Кошка, окраса коричневая табби,[41] лежала в траве. Судья Оскар Сильвер сидел рядом с ней, трава окрасила его колени в хаки. Развалившаяся на боку, кошка казалась почти нормальной, за исключением правой передней лапы, которая свободно висела в гротескной V-образной форме. Приглядевшись внимательней, вы могли увидеть кровавые спирали в ее глазах, окаймляющие зрачки. Ее дыхание было неглубоким, и она, вопреки здравому смыслу и инстинкту раненой кошки, мурлыкала.

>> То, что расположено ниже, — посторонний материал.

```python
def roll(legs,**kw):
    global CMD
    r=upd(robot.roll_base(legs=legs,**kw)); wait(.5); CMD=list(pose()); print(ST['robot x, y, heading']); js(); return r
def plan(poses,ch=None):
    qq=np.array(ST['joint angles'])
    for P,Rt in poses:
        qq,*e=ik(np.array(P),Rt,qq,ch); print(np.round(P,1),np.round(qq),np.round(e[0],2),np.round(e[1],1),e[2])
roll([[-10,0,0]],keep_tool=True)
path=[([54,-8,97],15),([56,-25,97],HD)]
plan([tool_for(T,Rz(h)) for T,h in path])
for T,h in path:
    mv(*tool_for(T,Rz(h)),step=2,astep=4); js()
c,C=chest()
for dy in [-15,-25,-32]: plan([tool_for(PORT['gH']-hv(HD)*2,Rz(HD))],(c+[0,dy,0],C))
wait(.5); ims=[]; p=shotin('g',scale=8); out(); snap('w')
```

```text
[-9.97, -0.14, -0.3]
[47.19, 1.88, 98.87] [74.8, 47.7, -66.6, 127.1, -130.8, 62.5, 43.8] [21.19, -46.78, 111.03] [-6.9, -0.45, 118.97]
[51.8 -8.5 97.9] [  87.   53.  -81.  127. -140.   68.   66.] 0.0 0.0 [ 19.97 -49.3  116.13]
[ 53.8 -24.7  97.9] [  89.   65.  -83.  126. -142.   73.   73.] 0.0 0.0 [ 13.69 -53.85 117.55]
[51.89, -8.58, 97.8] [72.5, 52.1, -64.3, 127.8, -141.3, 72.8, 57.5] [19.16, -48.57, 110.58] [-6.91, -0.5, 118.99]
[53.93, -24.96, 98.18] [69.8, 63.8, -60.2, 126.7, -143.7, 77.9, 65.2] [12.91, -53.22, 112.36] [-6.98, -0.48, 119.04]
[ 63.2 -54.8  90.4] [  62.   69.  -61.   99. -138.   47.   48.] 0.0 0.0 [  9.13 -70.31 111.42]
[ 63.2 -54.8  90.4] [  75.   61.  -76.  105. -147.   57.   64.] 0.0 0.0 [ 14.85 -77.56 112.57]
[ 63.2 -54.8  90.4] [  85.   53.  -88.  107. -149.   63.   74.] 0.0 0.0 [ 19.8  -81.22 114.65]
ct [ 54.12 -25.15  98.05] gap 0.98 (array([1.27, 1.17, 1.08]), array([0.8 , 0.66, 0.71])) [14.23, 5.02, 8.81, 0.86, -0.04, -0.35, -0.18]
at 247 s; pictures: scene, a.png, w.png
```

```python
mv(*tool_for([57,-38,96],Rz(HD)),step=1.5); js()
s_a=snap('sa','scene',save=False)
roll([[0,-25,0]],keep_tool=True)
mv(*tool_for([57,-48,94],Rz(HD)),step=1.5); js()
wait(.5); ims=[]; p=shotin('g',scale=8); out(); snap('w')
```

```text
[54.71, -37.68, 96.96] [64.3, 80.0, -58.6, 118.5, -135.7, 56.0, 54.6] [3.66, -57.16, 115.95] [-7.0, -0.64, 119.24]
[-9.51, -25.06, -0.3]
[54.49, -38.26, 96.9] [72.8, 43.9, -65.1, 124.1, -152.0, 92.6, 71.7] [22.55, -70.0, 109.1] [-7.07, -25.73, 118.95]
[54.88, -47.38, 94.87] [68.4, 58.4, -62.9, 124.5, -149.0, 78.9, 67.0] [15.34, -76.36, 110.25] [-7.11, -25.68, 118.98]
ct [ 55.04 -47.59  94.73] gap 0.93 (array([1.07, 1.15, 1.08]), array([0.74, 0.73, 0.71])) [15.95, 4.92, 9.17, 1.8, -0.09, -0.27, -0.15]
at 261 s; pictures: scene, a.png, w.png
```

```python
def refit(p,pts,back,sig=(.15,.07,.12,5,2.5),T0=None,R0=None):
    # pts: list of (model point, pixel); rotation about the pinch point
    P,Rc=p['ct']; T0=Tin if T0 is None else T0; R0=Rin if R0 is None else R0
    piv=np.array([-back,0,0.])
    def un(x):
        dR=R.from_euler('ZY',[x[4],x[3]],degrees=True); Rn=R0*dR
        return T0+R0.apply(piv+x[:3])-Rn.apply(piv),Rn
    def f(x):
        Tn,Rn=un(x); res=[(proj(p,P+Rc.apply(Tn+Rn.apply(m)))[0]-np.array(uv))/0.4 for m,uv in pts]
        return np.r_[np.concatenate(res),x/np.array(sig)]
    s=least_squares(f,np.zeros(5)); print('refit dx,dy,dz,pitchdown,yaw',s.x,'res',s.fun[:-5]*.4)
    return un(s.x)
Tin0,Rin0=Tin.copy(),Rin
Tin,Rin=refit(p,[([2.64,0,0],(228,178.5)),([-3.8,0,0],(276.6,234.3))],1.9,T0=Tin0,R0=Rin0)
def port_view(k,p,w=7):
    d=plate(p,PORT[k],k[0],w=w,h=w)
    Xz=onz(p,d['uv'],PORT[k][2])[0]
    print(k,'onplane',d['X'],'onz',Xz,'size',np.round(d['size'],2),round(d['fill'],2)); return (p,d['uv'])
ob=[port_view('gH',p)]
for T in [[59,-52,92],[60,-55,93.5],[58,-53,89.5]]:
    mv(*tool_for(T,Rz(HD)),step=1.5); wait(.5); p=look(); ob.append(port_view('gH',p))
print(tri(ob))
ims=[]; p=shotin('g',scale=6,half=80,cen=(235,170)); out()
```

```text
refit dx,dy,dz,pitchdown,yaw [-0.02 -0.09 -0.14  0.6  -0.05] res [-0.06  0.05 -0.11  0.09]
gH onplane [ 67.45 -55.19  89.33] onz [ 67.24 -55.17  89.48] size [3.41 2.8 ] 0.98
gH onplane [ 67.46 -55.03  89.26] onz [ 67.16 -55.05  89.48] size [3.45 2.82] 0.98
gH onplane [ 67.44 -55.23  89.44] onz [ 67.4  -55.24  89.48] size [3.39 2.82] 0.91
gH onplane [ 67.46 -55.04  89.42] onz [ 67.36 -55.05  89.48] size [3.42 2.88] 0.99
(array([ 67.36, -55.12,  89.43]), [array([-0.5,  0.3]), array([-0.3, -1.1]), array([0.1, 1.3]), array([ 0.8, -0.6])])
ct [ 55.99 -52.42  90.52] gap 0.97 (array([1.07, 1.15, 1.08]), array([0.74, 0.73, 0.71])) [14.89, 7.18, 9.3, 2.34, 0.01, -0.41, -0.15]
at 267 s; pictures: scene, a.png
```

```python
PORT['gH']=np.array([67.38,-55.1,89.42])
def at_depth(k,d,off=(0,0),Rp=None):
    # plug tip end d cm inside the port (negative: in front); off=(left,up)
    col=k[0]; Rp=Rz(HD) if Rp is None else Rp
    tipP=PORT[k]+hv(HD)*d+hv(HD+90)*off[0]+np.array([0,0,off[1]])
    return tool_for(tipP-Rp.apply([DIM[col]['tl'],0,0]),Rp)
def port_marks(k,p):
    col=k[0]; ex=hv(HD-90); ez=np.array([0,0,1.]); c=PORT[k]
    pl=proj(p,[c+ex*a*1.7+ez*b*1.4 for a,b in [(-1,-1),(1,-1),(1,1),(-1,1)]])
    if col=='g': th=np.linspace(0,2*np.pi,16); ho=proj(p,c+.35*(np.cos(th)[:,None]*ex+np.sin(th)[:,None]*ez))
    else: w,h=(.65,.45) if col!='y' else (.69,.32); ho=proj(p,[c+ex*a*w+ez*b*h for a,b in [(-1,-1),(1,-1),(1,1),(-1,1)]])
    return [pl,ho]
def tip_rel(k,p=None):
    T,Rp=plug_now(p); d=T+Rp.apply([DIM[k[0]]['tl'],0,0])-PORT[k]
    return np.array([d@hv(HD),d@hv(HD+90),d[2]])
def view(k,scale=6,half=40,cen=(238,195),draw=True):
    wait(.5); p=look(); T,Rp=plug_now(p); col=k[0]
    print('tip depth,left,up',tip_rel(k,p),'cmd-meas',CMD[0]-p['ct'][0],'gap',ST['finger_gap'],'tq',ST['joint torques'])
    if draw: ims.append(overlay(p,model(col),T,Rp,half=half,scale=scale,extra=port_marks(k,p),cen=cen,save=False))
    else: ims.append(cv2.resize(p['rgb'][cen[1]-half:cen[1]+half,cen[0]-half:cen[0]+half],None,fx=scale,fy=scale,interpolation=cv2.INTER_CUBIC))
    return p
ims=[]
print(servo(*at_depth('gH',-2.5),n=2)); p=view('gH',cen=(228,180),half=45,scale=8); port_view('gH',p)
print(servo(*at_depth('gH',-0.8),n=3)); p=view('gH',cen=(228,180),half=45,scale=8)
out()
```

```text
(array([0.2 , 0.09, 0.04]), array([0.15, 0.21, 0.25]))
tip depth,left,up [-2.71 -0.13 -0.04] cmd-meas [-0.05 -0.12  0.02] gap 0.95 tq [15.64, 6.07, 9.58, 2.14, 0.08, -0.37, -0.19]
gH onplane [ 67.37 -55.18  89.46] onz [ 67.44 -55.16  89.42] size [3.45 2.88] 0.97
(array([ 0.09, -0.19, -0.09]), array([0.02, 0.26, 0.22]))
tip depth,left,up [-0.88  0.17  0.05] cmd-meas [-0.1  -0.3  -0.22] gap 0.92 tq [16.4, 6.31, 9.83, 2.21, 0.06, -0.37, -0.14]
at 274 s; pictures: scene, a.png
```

Фрэнк присел рядом с кошкой. Он поднял солнцезащитные очки на лоб и прищурился от сильного утреннего света.

— Мне очень жаль, судья.

Сильвер не плакал, но был на грани. Фрэнк ненавидел на все это смотреть, хотя его ничего не удивляло: люди любили своих питомцев, часто с той степенью открытости, которую они не могли себе позволить по отношению к людям.

Как психиатры это называют? Замещение?[42] Ну, любовь всегда тяжела. Фрэнк знал, что в этом мире тебе нужно действительно держаться подальше от тех, кто не любит даже кошек или собак. И ты, конечно же, должен был следить за собой. Держать ситуацию под контролем. Оставаться спокойным.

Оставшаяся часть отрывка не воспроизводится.